The 3 months correlation between Alkami and Jfrog is 0.72. Overlapping area represents the amount of risk that can be diversified away by holding Alkami Technology and Jfrog in the same portfolio, assuming nothing else is changed. The correlation between historical prices or returns on Jfrog and Alkami Technology is a relative statistical measure of the degree to which these equity instruments tend to move together. The correlation coefficient measures the extent to which returns on Alkami Technology are associated (or correlated) with Jfrog. Values of the correlation coefficient range from -1 to +1, where. The correlation of zero (0) is possible when the price movement of Jfrog has no effect on the direction of Alkami Technology i.e., Alkami Technology and Jfrog go up and down completely randomly.

Pair Corralation between Alkami Technology and Jfrog

Given the investment horizon of 90 days Alkami Technology is expected to generate 2.1 times less return on investment than Jfrog. In addition to that, Alkami Technology is 1.33 times more volatile than Jfrog. It trades about 0.05 of its total potential returns per unit of risk. Jfrog is currently generating about 0.13 per unit of volatility. If you would invest  2,932  in Jfrog on August 29, 2024 and sell it today you would earn a total of  201.00  from holding Jfrog or generate 6.86% return on investment over 90 days.
Time Period3 Months [change]
DirectionMoves Together 
StrengthSignificant
Accuracy100.0%
ValuesDaily Returns

Alkami Technology  vs.  Jfrog

 Performance 
       Timeline  
Alkami Technology 

Risk-Adjusted Performance

8 of 100

 
Weak
 
Strong
OK
Compared to the overall equity markets, risk-adjusted returns on investments in Alkami Technology are ranked lower than 8 (%) of all global equities and portfolios over the last 90 days. In spite of comparatively weak forward-looking signals, Alkami Technology unveiled solid returns over the last few months and may actually be approaching a breakup point.
Jfrog 

Risk-Adjusted Performance

6 of 100

 
Weak
 
Strong
OK
Compared to the overall equity markets, risk-adjusted returns on investments in Jfrog are ranked lower than 6 (%) of all global equities and portfolios over the last 90 days. Despite nearly weak basic indicators, Jfrog reported solid returns over the last few months and may actually be approaching a breakup point.
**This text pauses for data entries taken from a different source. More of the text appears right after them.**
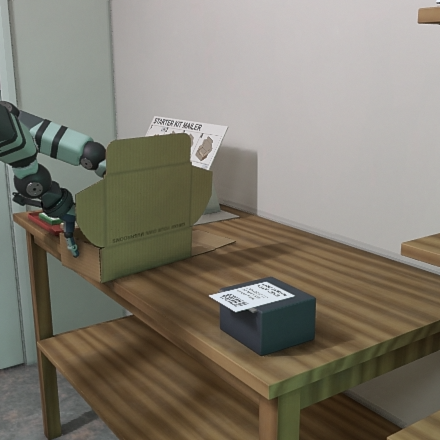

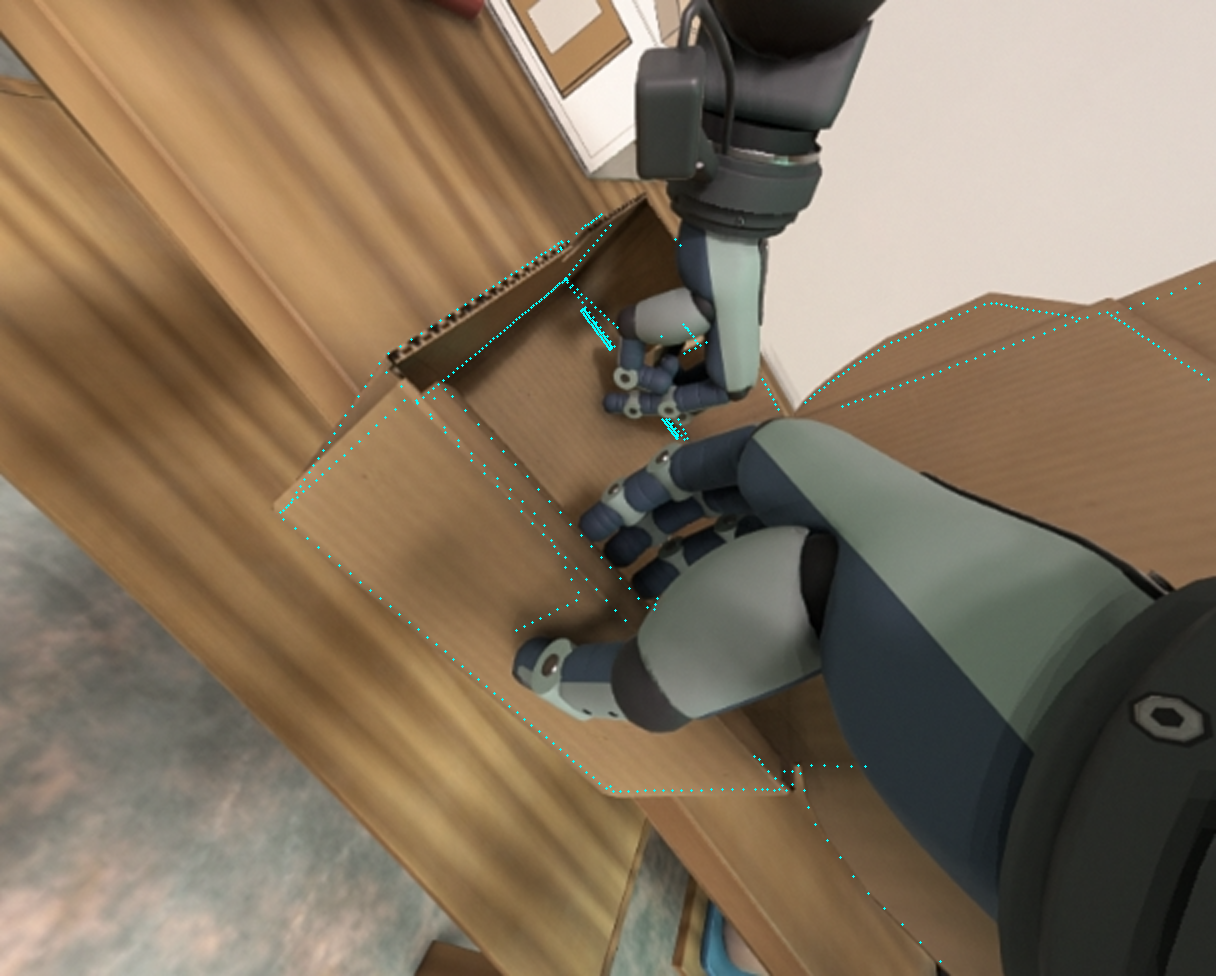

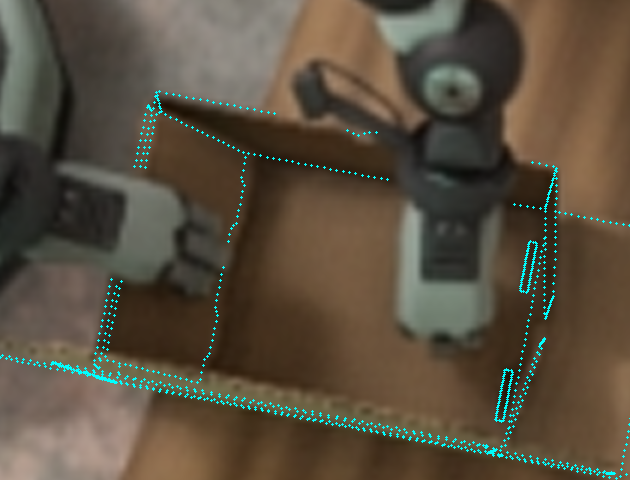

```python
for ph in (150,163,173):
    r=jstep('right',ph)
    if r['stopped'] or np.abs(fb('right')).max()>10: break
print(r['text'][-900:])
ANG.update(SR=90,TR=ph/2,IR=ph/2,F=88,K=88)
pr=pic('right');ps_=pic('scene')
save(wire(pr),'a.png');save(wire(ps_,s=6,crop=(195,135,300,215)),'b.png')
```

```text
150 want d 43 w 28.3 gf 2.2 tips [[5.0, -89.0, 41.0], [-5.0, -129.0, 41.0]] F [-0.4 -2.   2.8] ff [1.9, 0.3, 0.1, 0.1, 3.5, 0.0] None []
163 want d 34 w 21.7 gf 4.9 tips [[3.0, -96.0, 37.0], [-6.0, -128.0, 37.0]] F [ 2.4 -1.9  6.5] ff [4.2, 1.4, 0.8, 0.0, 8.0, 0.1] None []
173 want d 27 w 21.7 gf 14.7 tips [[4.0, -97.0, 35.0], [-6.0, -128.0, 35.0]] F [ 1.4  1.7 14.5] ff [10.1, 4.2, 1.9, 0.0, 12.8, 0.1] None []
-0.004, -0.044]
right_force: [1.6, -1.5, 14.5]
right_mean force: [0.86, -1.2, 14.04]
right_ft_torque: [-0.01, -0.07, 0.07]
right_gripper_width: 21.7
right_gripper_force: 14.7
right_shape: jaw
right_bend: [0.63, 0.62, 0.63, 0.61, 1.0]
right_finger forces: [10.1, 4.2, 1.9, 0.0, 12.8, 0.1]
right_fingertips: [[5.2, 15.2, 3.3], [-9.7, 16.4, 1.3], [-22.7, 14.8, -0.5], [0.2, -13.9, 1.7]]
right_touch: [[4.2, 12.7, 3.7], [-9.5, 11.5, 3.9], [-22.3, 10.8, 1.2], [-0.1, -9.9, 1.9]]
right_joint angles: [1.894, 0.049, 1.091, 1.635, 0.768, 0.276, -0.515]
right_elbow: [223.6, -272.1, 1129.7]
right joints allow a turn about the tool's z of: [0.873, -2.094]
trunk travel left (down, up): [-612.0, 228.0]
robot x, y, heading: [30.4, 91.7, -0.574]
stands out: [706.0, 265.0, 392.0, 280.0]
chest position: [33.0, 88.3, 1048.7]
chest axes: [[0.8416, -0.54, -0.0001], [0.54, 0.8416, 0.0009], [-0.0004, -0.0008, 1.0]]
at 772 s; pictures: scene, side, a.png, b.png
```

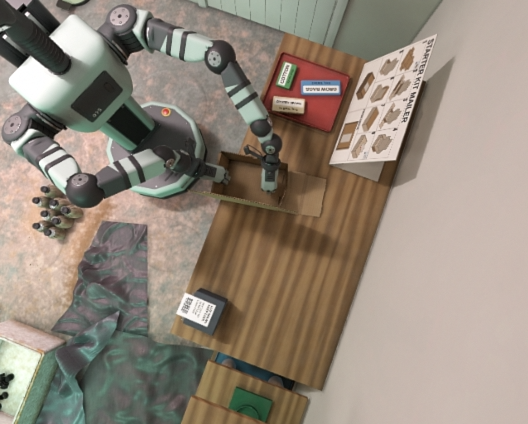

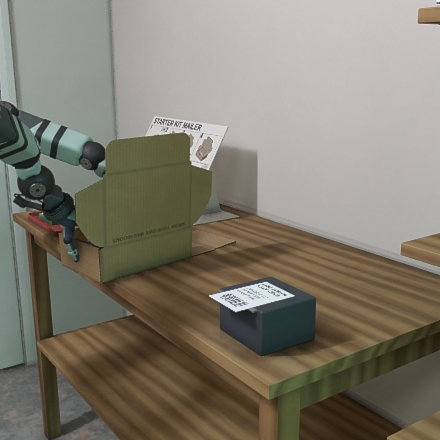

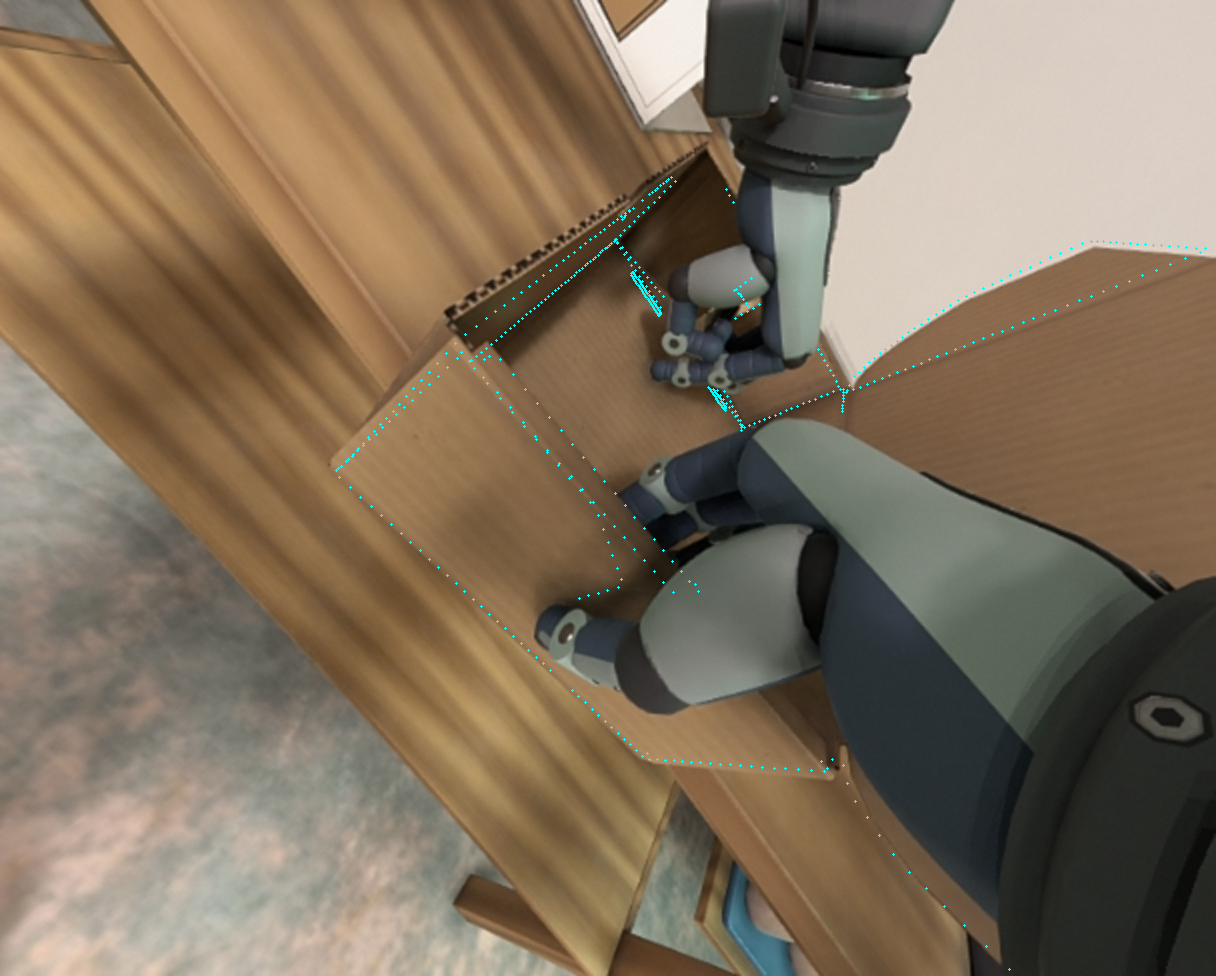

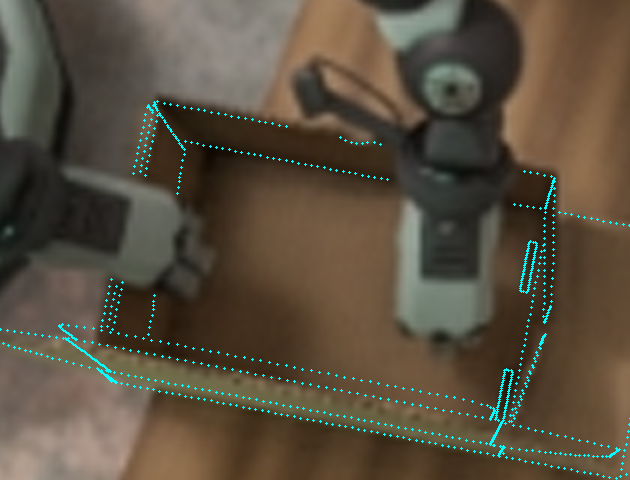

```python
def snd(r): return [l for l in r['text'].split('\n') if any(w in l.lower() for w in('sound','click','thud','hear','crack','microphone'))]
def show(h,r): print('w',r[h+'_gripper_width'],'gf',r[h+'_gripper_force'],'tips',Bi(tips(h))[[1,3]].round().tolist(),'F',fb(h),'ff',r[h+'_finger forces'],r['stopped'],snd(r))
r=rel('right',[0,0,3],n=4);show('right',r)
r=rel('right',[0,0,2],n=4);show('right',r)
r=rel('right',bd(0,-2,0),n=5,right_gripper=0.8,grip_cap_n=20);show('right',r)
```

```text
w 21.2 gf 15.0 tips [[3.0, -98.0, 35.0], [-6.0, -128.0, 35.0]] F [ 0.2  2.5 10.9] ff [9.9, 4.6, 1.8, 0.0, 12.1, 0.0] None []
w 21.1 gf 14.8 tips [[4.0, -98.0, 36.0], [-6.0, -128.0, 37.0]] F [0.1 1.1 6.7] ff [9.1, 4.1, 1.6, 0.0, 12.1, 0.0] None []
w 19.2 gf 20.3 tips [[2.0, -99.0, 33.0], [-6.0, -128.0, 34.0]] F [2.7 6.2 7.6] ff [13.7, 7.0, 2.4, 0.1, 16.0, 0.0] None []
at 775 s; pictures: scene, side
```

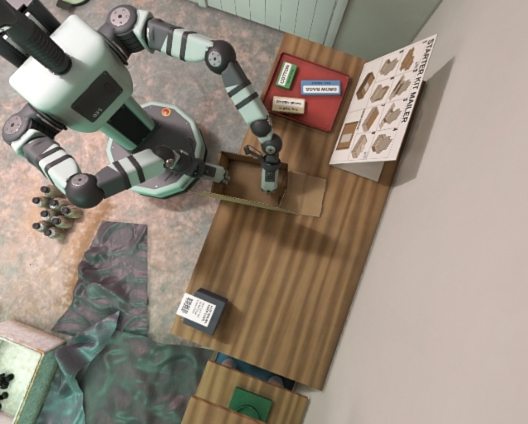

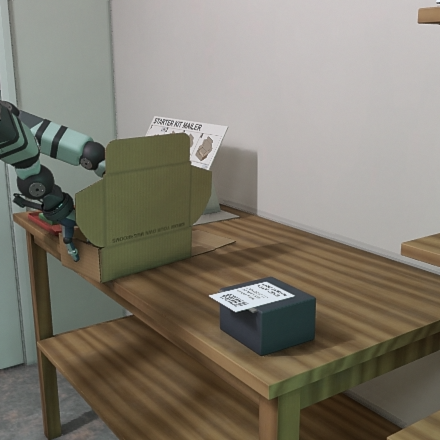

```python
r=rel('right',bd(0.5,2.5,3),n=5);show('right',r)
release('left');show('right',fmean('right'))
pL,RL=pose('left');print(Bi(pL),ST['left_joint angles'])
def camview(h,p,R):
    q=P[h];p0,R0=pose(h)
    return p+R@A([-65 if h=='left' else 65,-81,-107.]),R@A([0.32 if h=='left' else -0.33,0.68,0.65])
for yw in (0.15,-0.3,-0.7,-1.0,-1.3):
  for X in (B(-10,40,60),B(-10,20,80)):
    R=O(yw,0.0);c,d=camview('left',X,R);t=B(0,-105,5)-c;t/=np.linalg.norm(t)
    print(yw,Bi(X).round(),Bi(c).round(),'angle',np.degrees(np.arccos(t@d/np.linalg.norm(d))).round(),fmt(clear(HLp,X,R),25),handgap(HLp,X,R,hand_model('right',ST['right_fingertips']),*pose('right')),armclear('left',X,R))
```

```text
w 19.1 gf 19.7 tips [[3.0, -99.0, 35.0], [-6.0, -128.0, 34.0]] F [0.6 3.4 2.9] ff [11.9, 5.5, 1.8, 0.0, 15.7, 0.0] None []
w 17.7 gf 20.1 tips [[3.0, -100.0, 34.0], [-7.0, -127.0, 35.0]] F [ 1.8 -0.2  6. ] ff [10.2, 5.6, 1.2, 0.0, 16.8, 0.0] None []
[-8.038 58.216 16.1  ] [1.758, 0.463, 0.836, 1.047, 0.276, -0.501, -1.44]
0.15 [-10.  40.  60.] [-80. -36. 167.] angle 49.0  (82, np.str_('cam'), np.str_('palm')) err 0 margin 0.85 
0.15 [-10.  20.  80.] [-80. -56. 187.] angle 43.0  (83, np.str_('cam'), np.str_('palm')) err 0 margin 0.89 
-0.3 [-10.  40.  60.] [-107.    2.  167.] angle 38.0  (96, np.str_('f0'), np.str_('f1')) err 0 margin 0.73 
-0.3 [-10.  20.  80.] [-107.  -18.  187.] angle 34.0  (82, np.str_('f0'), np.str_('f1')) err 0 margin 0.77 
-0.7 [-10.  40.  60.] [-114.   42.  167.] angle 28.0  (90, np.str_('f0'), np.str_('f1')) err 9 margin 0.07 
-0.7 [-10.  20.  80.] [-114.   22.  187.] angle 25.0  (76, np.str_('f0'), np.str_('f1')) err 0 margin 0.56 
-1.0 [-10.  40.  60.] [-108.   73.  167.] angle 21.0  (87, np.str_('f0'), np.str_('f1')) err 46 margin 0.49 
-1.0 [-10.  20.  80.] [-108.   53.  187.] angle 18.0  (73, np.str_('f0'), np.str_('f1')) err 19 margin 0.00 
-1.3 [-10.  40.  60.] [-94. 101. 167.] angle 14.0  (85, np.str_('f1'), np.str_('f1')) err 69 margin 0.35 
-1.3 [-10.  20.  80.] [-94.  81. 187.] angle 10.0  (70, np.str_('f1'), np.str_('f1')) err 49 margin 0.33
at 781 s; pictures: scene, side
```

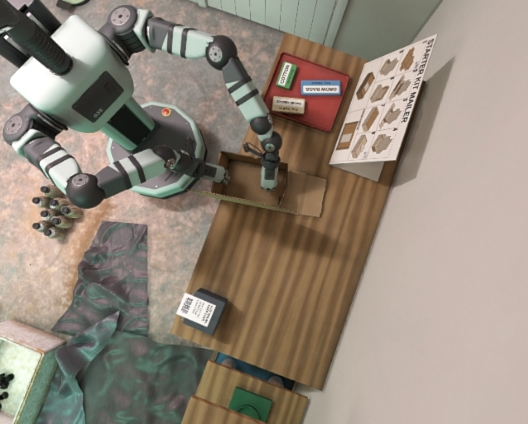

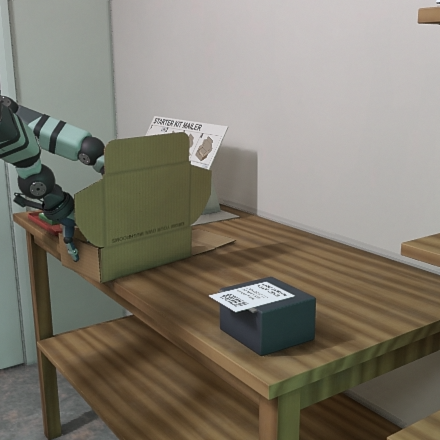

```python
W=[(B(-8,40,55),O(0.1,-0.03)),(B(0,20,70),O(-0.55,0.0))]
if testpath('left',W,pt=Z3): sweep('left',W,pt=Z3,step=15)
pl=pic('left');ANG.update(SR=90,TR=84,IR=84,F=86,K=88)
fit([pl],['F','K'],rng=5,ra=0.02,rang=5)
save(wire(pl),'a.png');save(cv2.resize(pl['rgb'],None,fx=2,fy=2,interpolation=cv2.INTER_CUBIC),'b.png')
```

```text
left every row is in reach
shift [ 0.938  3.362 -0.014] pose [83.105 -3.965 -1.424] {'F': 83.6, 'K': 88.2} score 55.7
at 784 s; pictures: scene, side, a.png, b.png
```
Alkami Technology and Jfrog Volatility Contrast

   Predicted Return Density   
       Returns  

Pair Trading with Alkami Technology and Jfrog

The main advantage of trading using opposite Alkami Technology and Jfrog positions is that it hedges away some unsystematic risk. Because of two separate transactions, even if Alkami Technology position performs unexpectedly, Jfrog can make up some of the losses. Pair trading also minimizes risk from directional movements in the market. For example, if an entire industry or sector drops because of unexpected headlines, the short position in Jfrog will offset losses from the drop in Jfrog's long position.
The idea behind Alkami Technology and Jfrog pairs trading is to make the combined position market-neutral, meaning the overall market's direction will not affect its win or loss (or potential downside or upside). This can be achieved by designing a pairs trade with two highly correlated stocks or equities that operate in a similar space or sector, making it possible to obtain profits through simple and relatively low-risk investment.
Check out your portfolio center.
Note that this page's information should be used as a complementary analysis to find the right mix of equity instruments to add to your existing portfolios or create a brand new portfolio. You can also try the Watchlist Optimization module to optimize watchlists to build efficient portfolios or rebalance existing positions based on the mean-variance optimization algorithm.